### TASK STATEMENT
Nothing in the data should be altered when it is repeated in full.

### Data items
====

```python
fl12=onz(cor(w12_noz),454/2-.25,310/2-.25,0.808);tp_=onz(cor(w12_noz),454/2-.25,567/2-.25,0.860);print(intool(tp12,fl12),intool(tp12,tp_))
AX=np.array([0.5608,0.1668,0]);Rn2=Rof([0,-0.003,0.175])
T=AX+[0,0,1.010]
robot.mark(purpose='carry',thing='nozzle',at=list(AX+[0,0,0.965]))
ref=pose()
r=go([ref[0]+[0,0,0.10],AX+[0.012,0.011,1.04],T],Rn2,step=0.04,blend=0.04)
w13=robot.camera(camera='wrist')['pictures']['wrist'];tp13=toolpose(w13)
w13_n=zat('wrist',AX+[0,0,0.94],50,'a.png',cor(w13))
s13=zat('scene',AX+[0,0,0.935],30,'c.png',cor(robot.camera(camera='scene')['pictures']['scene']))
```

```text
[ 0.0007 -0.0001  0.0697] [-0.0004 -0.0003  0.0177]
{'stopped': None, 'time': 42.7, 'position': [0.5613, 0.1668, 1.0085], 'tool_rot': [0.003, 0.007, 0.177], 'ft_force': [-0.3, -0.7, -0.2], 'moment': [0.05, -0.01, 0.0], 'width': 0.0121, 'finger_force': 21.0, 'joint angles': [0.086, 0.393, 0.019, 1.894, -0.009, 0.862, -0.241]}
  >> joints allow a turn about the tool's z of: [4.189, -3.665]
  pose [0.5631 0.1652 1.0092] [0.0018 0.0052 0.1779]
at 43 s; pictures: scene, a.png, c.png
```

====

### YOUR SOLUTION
```python
fl12=onz(cor(w12_noz),454/2-.25,310/2-.25,0.808);tp_=onz(cor(w12_noz),454/2-.25,567/2-.25,0.860);print(intool(tp12,fl12),intool(tp12,tp_))
AX=np.array([0.5608,0.1668,0]);Rn2=Rof([0,-0.003,0.175])
T=AX+[0,0,1.010]
robot.mark(purpose='carry',thing='nozzle',at=list(AX+[0,0,0.965]))
ref=pose()
r=go([ref[0]+[0,0,0.10],AX+[0.012,0.011,1.04],T],Rn2,step=0.04,blend=0.04)
w13=robot.camera(camera='wrist')['pictures']['wrist'];tp13=toolpose(w13)
w13_n=zat('wrist',AX+[0,0,0.94],50,'a.png',cor(w13))
s13=zat('scene',AX+[0,0,0.935],30,'c.png',cor(robot.camera(camera='scene')['pictures']['scene']))
```

```text
[ 0.0007 -0.0001  0.0697] [-0.0004 -0.0003  0.0177]
{'stopped': None, 'time': 42.7, 'position': [0.5613, 0.1668, 1.0085], 'tool_rot': [0.003, 0.007, 0.177], 'ft_force': [-0.3, -0.7, -0.2], 'moment': [0.05, -0.01, 0.0], 'width': 0.0121, 'finger_force': 21.0, 'joint angles': [0.086, 0.393, 0.019, 1.894, -0.009, 0.862, -0.241]}
  >> joints allow a turn about the tool's z of: [4.189, -3.665]
  pose [0.5631 0.1652 1.0092] [0.0018 0.0052 0.1779]
at 43 s; pictures: scene, a.png, c.png
```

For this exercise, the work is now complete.